In the  May 17, 2021 issue of the Bangla Desh magazine, published from Kolkata, there is a comprehensive reappraisal of the hybrid big cat experiments done in Alipore Zoo more than three decades ago, that resulted in two tigons (tiger X lion) and five litigons [Lion X tigon(tiger X lions)] being produced as well as naturally occurring hybrids including cognisance of the fact that human evolution was shaped by hybridisation between Homo Sapiens and Neanderthals.

Rethinking our relationship with animals

All these recent incidents call for a careful and thoughtful reappraisal for our relationship with all animals, including ourselves. In view of all these incidents and publications, my organisation strongly calls for the humane treatment of all animals in captivity in zoos, circuses and other facilities, be they so called pure bred or hybrid. 

Under no circumstances should healthy animals be killed as happened with the killing of the healthy giraffe named Marius in Copenhagen Zoo in Denmark in 2014 and the killing of healthy hybrid tiger cubs in Magdeburg Zoo in Germany in 2008.

As an alternative, World Animal Protection recommends severely controlling and curtailing of breeding of animals in captivity in zoos and other captive animals facilities and the creation of rescue centres where unwanted zoo and captive animals can be retired for the rest of their lives to live in peace and dignity.

The international zoo community is in dire need of visionaries like Gerald Durrell, Jeremy Mallinson, John Aspinall, Bill Travers, Virginia McKenna, Billy Arjan Singh, Kailash Sankhala, Carl Sagan and Stefan Ormrod today. World Animal Protection believes that for many wild animals that are in abusive captive situations, relocation to wildlife-friendly sanctuaries is the only way forward, an example being the elephants used for riding in Jaipur.

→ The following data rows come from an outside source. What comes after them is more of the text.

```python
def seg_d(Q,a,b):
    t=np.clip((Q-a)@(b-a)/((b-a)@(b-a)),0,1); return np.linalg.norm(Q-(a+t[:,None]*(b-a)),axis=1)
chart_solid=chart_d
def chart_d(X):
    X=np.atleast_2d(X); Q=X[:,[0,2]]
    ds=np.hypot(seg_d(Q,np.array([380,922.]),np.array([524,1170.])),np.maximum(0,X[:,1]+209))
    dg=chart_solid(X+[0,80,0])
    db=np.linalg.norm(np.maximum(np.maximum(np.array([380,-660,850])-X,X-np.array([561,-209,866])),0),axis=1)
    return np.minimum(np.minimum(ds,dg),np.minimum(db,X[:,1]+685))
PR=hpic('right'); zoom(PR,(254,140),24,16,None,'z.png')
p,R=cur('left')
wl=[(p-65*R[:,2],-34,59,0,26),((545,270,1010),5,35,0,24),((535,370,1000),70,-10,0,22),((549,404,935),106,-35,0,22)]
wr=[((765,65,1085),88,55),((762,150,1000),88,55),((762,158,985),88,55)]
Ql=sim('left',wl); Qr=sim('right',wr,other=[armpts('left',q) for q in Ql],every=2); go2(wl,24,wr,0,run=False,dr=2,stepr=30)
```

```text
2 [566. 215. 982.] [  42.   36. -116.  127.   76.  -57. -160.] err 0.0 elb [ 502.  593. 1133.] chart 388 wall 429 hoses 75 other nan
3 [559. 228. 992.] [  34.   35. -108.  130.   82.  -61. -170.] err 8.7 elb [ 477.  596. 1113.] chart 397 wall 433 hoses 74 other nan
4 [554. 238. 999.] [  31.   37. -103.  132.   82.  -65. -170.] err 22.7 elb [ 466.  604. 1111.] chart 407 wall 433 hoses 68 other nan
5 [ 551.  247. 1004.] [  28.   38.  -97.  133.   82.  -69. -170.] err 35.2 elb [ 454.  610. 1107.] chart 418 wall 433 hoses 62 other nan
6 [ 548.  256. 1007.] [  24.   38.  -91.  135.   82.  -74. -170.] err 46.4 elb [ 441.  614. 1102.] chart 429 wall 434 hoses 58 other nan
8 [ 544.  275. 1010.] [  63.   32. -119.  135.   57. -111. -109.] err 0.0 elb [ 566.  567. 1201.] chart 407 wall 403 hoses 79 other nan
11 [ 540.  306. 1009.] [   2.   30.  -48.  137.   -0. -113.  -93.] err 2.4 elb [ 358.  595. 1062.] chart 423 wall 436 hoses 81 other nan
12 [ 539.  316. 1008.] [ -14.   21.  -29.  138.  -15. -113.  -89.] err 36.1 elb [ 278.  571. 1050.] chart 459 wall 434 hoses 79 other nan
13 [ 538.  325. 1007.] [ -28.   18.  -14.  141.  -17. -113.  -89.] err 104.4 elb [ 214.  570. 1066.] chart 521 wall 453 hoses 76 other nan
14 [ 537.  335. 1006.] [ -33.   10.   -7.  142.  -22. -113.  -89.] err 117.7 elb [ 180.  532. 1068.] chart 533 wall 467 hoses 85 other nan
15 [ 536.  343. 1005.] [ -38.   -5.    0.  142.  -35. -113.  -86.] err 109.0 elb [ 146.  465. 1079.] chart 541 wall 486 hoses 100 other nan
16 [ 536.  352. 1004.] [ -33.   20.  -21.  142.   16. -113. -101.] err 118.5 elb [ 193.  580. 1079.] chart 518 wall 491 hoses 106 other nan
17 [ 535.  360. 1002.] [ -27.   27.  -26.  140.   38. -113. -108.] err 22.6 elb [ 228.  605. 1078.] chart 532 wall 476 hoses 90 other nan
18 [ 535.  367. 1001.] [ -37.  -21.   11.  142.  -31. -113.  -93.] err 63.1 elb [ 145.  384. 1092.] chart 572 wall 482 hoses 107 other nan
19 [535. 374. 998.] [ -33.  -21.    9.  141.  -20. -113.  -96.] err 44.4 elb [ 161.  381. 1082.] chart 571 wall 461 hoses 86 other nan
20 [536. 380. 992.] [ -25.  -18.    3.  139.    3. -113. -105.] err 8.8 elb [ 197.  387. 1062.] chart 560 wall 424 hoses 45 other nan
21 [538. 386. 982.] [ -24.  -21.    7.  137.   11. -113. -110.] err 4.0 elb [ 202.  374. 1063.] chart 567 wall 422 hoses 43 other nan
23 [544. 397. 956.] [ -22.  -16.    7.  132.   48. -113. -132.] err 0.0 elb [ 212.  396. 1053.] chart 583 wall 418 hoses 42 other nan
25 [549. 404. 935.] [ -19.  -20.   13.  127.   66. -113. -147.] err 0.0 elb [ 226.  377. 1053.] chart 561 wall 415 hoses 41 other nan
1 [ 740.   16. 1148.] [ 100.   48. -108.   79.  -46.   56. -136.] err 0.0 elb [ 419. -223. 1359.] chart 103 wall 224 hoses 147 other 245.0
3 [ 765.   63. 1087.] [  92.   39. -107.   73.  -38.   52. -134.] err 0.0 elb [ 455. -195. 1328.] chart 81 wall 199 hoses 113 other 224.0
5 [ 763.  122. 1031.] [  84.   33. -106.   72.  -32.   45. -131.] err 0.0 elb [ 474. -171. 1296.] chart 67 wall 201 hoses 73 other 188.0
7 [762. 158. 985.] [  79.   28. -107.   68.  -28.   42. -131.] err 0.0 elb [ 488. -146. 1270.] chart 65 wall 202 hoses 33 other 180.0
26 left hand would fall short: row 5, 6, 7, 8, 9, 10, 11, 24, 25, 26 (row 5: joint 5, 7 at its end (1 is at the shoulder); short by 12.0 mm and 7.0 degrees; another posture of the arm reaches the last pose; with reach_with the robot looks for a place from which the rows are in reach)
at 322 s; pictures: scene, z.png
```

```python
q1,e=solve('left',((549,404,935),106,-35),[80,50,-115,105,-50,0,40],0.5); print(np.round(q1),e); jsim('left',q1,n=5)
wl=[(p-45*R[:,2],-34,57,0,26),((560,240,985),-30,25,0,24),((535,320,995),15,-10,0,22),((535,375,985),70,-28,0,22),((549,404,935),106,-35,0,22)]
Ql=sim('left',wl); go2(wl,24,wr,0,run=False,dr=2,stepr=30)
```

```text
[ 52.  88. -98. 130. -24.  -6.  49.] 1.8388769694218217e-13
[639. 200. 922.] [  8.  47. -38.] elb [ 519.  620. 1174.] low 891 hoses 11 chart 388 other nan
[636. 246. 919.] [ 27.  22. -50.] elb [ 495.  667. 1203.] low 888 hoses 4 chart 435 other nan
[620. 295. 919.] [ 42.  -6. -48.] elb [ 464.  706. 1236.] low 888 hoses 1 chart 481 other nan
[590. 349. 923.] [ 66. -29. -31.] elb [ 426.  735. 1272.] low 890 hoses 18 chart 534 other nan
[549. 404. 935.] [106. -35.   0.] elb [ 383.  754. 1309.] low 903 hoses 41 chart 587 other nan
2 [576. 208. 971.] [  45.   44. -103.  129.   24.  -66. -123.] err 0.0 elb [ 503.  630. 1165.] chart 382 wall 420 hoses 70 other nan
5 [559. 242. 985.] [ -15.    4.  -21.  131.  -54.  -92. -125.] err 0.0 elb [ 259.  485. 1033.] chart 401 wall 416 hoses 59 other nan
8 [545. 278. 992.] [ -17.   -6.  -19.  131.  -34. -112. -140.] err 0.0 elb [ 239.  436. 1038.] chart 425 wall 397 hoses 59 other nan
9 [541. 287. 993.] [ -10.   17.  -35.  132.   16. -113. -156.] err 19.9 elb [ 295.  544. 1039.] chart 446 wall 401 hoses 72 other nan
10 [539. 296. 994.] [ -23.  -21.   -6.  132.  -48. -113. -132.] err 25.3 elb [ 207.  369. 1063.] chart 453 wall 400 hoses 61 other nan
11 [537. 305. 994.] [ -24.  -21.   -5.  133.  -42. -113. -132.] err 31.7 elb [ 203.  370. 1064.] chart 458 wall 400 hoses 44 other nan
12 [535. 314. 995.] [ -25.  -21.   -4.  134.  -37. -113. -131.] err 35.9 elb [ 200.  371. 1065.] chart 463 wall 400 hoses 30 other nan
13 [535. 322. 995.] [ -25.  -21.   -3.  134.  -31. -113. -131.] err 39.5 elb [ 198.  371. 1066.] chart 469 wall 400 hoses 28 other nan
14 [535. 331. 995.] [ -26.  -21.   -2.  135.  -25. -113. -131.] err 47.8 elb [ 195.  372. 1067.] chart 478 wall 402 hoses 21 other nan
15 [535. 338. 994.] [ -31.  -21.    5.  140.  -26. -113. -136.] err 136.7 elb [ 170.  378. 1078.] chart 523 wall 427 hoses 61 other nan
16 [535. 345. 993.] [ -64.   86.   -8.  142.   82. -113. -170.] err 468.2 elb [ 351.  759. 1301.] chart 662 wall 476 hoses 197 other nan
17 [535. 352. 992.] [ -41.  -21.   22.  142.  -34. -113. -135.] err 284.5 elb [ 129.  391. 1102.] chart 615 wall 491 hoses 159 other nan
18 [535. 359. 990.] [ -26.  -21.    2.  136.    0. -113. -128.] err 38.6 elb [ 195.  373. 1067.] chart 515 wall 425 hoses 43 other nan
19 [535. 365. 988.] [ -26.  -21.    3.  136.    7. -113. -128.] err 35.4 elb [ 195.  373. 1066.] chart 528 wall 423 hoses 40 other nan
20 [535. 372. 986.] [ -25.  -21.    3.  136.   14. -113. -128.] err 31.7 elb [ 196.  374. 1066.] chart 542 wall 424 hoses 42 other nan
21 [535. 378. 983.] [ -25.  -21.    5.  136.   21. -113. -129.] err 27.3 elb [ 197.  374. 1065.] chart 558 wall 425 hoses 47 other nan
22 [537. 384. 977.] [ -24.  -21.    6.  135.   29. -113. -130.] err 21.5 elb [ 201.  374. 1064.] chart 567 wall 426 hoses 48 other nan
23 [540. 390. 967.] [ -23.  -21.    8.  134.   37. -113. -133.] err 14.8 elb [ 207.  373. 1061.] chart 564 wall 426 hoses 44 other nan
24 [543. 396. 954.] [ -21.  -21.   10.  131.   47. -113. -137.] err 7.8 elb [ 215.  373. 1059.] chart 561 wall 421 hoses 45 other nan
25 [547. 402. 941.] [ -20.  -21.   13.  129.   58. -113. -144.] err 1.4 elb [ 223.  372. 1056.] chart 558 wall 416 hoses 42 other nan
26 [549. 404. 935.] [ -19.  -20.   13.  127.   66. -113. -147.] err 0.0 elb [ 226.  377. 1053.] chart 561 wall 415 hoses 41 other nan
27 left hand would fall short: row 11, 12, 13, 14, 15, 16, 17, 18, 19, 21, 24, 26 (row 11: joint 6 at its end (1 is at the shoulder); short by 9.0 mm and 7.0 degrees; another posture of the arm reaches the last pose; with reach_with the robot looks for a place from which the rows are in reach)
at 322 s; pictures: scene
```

I have been reading the book, ‘The Last Great Wild Beast Show,’ by Bill Jordan and Stefan Ormrod, a book that laid the ground for the passage of the landmark Zoo Licensing Act in Great Britain in 1981. We need similar books and champions of wildlife to ensure that wildlife belongs in the wild, the core ethic of the wildlife campaign of World Animal Protection.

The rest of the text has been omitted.